Ms. Skenazy, who started the Free Range Kids website, has gained acclaim — and some notoriety — for criticizing the excesses of helicopter parenting and for pushing back against the notion that dread and danger lurk around every corner for unsupervised children. Ms. Skenazy contends that today’s kids are more likely to become self-reliant, healthy adults if they are allowed a modicum of independence, as were youngsters of past generations.
In a piece for reason.com, Ms.
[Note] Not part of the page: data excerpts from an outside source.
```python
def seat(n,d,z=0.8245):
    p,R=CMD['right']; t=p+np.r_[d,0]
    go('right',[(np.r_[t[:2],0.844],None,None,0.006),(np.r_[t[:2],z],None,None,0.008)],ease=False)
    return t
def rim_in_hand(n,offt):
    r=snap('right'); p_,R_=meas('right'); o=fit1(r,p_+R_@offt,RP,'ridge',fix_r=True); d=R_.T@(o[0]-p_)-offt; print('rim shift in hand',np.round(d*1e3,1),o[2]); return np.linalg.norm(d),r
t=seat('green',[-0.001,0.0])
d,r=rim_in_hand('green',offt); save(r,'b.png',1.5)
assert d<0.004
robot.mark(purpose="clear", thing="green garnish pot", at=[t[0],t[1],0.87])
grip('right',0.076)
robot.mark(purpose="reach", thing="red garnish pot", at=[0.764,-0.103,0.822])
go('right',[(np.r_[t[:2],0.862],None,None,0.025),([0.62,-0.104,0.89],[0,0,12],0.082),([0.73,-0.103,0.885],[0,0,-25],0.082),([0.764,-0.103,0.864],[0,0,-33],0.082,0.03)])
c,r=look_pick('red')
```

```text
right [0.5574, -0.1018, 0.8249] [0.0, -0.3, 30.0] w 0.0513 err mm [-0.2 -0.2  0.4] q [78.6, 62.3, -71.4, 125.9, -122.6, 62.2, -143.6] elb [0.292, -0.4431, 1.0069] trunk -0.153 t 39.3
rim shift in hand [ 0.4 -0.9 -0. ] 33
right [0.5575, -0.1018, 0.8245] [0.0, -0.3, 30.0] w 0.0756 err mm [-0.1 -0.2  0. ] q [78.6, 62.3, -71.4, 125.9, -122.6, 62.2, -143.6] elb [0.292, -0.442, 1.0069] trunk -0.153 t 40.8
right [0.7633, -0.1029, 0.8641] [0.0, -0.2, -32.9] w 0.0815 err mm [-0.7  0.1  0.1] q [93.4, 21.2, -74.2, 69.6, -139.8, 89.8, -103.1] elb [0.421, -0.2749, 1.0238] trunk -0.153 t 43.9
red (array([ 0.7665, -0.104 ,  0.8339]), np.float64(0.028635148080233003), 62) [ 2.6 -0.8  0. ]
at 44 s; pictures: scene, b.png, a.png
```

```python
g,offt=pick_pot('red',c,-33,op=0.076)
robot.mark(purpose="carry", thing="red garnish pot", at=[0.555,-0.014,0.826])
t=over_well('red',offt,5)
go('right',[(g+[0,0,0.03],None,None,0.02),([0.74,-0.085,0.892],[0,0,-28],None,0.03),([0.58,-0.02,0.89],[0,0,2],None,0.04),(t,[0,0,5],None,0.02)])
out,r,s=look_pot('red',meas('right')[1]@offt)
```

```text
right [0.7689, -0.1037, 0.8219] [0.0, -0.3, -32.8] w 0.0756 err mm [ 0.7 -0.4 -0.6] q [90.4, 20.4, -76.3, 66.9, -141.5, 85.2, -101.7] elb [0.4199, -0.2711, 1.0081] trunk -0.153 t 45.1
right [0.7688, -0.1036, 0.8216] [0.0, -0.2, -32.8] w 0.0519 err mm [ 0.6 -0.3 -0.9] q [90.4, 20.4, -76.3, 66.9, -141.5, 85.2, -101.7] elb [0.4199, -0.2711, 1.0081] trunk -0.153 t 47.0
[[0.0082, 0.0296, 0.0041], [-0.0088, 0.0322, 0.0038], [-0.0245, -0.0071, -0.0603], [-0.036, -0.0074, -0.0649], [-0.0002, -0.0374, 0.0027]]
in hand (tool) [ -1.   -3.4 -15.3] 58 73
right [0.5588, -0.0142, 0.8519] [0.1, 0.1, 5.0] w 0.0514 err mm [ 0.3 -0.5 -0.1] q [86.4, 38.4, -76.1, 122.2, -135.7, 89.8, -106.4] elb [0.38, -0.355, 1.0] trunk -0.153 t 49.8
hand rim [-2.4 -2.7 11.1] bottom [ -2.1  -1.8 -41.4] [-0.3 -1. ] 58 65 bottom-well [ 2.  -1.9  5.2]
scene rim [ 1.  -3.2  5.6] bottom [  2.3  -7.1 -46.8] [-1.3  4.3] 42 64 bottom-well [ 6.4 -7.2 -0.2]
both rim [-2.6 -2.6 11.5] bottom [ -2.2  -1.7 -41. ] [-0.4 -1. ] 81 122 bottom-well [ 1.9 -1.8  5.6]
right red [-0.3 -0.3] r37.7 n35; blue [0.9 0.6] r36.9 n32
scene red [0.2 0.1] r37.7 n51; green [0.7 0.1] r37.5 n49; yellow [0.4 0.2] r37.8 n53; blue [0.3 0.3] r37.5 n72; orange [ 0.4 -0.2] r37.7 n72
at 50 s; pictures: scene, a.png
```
Skenazy highlights an octet of examples in 2019 in which “authority figures went to crazy lengths to deprive kids of autonomy in the name of nebulous safety concerns.” Here are the dumbest of the bunch.
■ Before kids could participate in an Easter egg hunt at Cal-Berkeley, their parents had to sign a waiver accepting the possibility that those searching for the colored objects could potentially suffer “catastrophic injuries including paralysis or death.” The event, we can thankfully report, went off without the loss of a single child.
■ The Seattle-area mother of a 9-year-old girl who wanted to earn extra money helping neighbors with chores got a visit from the police after she posted a note online advertising “mother’s helper available.” The woman told Ms. Skenazy that neighbors apparently called the authorities thinking she was “using my child as a slave.” The sheriff explained to the mother that he was forced to stop by for a welfare check after receiving the complaints.
■ A Kentucky woman became an outlaw when she left her six kids in the car for 10 minutes while running into a cafe to get them muffins. An agent from child protective services and a police officer later showed up at her doorstep and, without parental permission, conducted strip searches of the kids to look for abuse. The case was eventually closed as “unfounded,” The Washington Post reports, but the family has filed a lawsuit.
■The mayor of Baltimore, falling for an old urban myth that plays into today’s ubiquitous fears about child kidnappings, took to the airwaves with a dire warning. “We’re getting reports of somebody in a white van trying to snatch up young girls for human trafficking and for selling body parts,” he told a local TV station. The hysteria apparently started when a local woman posted on Facebook that two men in a white van wouldn’t stop staring at her when she was at a gas station.
A few years back, Ms. Skenazy’s Free Range Parent movement helped pass a Utah law that minimizes the chances those who allow their children to play unsupervised or engage in some other independence-building endeavor will be charged with neglect. Other states are considering similar legislation. Nevada lawmakers should follow suit.